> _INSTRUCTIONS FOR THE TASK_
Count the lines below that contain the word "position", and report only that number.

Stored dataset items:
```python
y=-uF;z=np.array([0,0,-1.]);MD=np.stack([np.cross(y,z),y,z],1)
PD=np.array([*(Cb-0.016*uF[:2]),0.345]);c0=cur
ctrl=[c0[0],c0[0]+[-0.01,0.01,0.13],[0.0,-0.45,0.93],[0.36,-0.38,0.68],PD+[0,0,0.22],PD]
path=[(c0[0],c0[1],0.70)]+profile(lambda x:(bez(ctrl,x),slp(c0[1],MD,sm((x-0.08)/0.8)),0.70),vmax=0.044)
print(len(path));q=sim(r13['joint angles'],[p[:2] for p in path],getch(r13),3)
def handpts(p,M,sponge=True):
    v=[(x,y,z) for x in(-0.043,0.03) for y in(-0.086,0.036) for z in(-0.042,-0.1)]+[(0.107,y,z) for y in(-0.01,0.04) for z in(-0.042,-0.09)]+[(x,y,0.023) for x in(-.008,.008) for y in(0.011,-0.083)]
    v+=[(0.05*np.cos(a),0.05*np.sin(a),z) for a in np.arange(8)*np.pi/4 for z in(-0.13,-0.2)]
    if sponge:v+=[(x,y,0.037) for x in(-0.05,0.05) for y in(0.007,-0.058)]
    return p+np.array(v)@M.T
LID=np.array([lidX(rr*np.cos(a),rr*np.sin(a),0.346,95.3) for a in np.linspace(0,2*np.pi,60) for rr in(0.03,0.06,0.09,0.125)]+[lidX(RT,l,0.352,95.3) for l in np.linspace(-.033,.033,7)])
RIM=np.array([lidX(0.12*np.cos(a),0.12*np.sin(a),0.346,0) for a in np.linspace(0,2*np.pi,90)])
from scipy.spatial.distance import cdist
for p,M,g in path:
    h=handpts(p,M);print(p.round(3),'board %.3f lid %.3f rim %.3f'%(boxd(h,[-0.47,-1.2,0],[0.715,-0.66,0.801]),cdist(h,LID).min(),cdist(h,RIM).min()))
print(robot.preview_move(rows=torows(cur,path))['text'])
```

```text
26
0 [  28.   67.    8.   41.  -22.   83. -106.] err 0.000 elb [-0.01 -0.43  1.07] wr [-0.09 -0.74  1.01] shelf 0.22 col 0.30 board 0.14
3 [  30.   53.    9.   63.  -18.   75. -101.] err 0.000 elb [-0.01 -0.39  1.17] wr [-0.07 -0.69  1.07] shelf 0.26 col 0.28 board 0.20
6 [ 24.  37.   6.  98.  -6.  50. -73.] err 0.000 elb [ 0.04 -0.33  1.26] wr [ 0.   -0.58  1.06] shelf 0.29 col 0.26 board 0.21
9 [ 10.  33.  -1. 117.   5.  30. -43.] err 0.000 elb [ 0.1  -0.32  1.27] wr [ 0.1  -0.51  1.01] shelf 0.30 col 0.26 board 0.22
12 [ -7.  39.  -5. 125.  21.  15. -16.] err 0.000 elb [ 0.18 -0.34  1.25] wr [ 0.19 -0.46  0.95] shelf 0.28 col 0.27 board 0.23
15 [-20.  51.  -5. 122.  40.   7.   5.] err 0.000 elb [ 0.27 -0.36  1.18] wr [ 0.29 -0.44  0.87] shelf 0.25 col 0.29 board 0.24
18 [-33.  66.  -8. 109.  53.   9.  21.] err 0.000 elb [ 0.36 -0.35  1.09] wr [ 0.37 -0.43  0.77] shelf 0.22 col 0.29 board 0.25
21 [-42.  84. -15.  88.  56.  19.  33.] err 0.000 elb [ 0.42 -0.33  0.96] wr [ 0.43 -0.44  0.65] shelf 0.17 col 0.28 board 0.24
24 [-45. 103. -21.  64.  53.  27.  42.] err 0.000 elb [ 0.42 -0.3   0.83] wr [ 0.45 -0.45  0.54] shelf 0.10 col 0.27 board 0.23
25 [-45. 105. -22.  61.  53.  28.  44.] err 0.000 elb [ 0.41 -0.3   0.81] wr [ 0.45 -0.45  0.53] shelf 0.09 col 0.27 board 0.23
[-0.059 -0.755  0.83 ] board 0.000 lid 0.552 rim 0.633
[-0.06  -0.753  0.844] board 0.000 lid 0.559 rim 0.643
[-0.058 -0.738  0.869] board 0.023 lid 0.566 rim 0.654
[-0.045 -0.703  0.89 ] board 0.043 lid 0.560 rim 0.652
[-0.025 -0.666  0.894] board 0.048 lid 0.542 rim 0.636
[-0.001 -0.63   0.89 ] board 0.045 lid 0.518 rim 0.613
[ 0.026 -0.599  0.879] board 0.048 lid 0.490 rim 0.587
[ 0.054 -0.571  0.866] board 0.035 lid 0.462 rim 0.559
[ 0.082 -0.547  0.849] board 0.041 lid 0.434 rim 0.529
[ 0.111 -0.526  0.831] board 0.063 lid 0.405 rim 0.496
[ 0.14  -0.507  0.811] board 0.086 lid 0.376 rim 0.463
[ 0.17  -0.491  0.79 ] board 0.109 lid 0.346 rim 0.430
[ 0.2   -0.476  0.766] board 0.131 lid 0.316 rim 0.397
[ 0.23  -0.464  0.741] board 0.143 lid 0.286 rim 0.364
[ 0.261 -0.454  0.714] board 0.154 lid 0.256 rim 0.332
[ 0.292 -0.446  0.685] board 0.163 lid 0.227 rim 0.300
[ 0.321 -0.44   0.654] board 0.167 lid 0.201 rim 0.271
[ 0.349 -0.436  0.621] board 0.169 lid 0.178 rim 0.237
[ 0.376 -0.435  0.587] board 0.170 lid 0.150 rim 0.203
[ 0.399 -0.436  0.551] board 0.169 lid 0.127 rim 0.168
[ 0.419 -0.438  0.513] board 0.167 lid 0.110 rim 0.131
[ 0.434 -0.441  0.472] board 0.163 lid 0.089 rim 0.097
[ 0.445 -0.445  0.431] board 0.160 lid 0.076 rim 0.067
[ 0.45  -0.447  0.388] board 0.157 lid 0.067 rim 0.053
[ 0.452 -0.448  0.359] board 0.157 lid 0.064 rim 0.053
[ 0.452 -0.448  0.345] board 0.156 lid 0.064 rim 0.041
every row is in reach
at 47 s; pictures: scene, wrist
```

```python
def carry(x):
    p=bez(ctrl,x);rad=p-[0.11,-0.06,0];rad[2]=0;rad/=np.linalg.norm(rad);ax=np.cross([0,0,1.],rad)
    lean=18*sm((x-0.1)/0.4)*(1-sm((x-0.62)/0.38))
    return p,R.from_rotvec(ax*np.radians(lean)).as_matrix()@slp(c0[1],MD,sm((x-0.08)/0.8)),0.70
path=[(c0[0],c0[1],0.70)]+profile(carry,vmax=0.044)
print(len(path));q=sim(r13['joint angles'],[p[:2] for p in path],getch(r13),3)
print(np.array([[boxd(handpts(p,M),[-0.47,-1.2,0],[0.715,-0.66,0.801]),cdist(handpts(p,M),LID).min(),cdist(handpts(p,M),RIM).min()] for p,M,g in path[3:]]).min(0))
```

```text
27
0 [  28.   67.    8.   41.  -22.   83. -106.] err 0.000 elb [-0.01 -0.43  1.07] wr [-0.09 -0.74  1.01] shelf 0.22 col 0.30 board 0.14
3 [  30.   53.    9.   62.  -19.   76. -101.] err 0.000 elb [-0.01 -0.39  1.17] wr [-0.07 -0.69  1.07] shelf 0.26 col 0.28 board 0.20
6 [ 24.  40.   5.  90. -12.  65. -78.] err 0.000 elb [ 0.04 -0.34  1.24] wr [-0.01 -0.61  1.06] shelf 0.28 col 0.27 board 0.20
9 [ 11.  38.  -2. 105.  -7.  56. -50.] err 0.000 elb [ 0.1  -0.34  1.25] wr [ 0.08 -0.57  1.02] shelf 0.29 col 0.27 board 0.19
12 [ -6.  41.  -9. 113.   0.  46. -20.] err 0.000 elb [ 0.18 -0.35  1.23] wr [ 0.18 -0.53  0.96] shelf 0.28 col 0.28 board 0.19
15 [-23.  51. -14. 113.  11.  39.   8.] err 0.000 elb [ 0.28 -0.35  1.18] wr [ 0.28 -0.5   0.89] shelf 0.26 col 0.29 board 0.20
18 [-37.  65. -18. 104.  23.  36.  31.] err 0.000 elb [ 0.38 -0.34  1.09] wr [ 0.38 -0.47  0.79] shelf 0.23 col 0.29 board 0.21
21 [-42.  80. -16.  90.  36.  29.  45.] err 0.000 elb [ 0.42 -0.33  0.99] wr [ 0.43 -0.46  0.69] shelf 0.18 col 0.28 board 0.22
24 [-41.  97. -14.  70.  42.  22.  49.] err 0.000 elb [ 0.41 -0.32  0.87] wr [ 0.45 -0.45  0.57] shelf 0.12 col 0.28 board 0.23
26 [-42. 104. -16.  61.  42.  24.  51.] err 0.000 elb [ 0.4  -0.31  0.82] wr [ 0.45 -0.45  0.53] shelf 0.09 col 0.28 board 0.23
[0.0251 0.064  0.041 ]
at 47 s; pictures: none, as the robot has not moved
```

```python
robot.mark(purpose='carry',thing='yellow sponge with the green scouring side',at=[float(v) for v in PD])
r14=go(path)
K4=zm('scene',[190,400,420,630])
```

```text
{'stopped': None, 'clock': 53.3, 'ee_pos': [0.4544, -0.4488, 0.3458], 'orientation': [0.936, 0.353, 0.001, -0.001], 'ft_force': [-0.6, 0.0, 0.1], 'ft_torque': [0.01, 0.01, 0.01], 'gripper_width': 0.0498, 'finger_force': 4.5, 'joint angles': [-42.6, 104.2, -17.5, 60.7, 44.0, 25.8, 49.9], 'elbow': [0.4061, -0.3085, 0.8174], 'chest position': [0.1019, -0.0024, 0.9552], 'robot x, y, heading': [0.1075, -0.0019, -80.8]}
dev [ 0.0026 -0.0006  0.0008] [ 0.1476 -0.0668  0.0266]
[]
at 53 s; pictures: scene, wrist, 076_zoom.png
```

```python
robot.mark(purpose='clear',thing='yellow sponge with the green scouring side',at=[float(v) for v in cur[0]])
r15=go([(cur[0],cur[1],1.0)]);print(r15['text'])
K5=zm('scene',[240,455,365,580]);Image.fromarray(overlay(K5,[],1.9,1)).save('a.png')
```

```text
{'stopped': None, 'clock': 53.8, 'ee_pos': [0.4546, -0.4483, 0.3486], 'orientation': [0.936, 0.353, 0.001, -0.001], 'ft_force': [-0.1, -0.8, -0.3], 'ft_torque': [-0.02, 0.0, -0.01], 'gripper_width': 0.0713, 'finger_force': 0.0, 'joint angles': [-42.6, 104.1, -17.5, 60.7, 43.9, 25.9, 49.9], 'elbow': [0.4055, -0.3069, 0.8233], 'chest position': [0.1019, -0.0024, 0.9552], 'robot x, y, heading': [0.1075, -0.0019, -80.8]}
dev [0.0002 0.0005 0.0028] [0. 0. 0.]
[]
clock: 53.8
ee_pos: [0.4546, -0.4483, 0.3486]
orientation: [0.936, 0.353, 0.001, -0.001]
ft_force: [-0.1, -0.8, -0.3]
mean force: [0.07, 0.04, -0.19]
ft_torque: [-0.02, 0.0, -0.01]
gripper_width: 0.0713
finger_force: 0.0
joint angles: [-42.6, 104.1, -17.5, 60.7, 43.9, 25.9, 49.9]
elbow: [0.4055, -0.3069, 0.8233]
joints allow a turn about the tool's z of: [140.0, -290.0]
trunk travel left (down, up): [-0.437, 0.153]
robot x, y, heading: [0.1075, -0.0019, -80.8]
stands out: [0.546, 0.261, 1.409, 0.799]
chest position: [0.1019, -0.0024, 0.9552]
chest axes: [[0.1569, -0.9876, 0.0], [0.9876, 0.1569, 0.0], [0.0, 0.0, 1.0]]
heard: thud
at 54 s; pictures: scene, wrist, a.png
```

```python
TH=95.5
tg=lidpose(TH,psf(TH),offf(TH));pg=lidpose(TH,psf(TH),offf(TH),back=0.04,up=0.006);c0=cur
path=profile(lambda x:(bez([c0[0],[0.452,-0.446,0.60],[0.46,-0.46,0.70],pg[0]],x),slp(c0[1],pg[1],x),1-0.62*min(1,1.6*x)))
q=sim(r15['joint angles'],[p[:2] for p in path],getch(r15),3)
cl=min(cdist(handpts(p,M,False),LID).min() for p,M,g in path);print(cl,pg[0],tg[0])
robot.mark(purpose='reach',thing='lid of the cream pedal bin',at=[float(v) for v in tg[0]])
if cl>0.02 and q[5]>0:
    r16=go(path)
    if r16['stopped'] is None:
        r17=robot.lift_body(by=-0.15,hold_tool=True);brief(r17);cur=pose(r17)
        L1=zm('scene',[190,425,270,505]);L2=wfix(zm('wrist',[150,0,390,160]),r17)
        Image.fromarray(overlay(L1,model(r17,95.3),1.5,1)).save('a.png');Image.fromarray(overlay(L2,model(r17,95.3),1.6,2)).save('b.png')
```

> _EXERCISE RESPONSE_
3